1. To evaluate Gi-MgO NPs antiangiogenic, proapoptotic, and antimetastatic effects in a genre of cancer cell types and animal models, as well as the primary molecular targets and regulators implicated in these activities.
2. Investigate Gi-MgO NP's involvement in regulating the cellular stress response and mitochondrial function by looking at its binding mechanism and interaction locations in cancer cells.
3. To assess Gi-MgO NPs impact on the immune system and tumour microenvironment, as well as to maximize the antitumor effect in THP1 via the PI3K/Akt/mTOR pathway by dose optimization and mode of administration.
4. To investigate the impact of Gi-MgO NPs on oncogenes and tumour suppressor genes as well as the epigenetic control of DNA methylation and gene expression in THP1 cells.

All things considered, the evidence points to the good anticancer, antioxidant, and anti-inflammatory properties of magnesium NPs laden with 6-gingerol.
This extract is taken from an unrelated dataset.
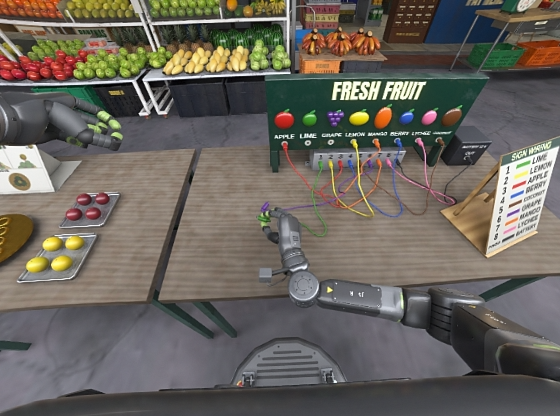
To determine the molecular mechanisms of action of Gi-MgO NPs in various cancer types and stages, as well as their pharmacokinetics, bioavailability, and safety in individuals, more research is required. To increase its effectiveness and lower its toxicity, Gi-MgO NPs synergistic or additive actions with conventional chemotherapeutic drugs or other natural chemicals need to be investigated. The stability and bioactivity of 6-gingerol-loaded MgO NPs could be enhanced in vivo by creating innovative formulations or administration methods. To fully realize the promise of Gi-MgO NPs as a novel anticancer agent derived from ginger, further research is therefore necessary. These findings demonstrate the notability of green technology in the production of nanoparticles as well as its potential for use in biomedicine and disease prevention in the future.